"Die Erstplatzierte Elke Heidenreich sprach mit Cicero
über Politiker, ihre Familie und Karriere." Cicero ist ein Magazin für
"politische Kultur" und Elke Heidenreich also nach Ciceros
Ranking die erste
Vordenkerin des Landes. "Wichtigste Denkerin" war anderenorts
ein Werbeemblem Ciceros für Heidenreich.
Also: Elke Heidenreich stellt Bücher
vor, die ein breites Publikum lesen soll. Mit intellektueller Kultur hat
das auch zu tun, zuvörderst aber mit Leseerfahrungen, die einfach und
durchaus kulinarisch aufbereitet werden. Das ist nicht verboten, hat nur
mit Denken wenig zu tun. "Vordenken" ist ein spezieller
Terminus. Da geht einer respektive eine über ihre Zeit hinaus und zeigt
den anderen aus seiner/ihrer überlegenen Weltsicht Horizonte, die andere
noch nicht oder nie erschlossen haben. Wer also in den Medien einige Bücher
exponiert und nicht lediglich den Klappentext rezitiert, ist also laut
"Cicero" bereits ein Vordenker. Hier stimmt gar nichts mehr.

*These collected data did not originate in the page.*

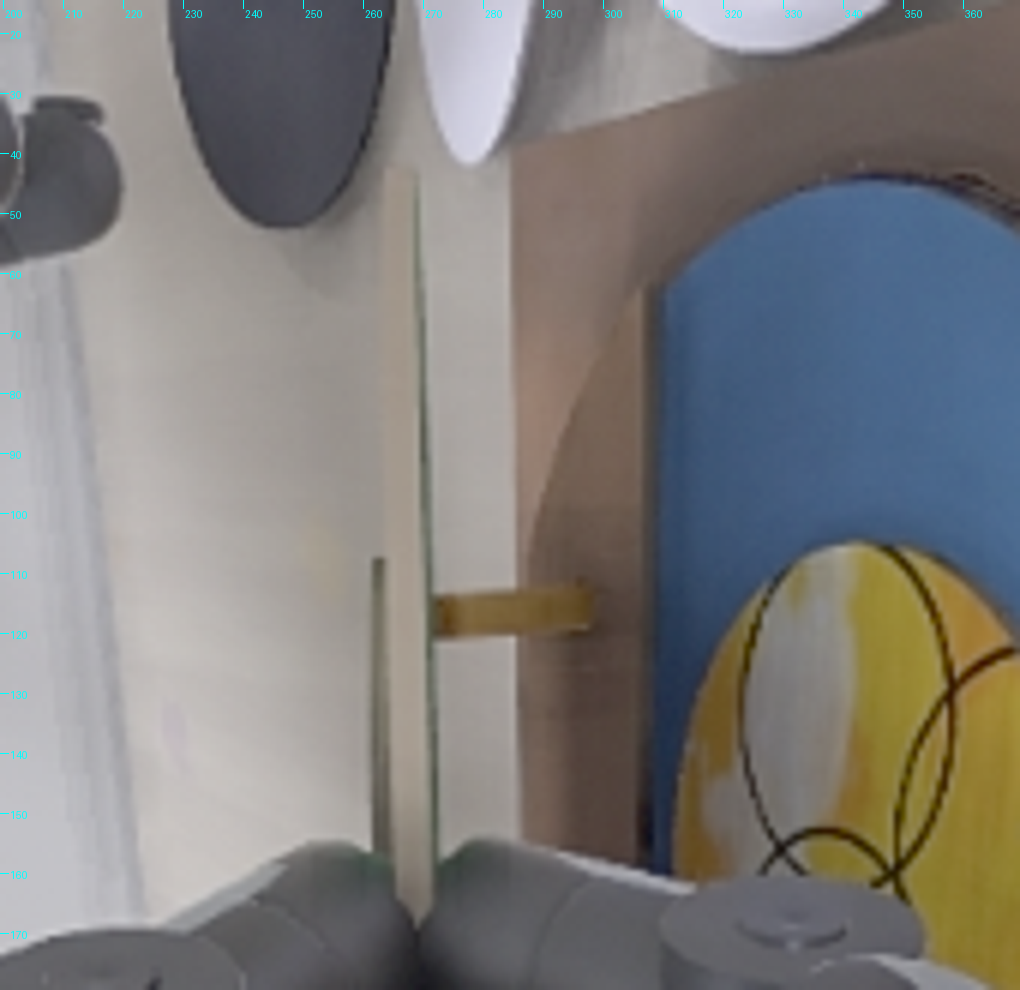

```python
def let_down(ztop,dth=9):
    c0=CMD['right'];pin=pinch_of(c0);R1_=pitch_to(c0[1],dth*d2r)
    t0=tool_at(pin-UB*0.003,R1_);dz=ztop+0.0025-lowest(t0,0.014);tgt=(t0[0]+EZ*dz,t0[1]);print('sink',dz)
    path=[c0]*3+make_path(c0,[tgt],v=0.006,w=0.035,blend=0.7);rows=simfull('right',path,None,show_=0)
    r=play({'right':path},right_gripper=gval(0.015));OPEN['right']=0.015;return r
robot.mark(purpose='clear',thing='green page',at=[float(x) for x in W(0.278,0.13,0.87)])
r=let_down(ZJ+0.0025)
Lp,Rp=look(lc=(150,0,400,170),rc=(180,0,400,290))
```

"Cicero" muss dringend seinen Kulturbegriff revisionieren. Elke
Heidenreich sollte man häufiger zitieren und nicht über sie den Stab
brechen. Denn eine Vordenkerin ist sie gewiss nicht, will sie auch gar
nicht sein. Allein ein Printmedium schielt auf die Auflage und Ranking ist
immer gut. So also nicht. Das sind Mogelpackungen, die den Begriff der
"Kultur" verraten. Politische Kultur war indes immer ein
Paradox. Wieder ein Grund, ein intellektuelles Angebot in Deutschland
bequem übergehen zu können. Verschont die Menschheit mit Denkern und
Denkerinnen. Man stelle sich das Label vor: "Hannah Arendt, die
Vordenkerin". Das wäre blamabel und unangemessen. Denker, liebe
Ciceronen, denken "nach", nicht vor. Letzteres sollte man
Propheten oder Meinungsforschungsinstituten überlassen.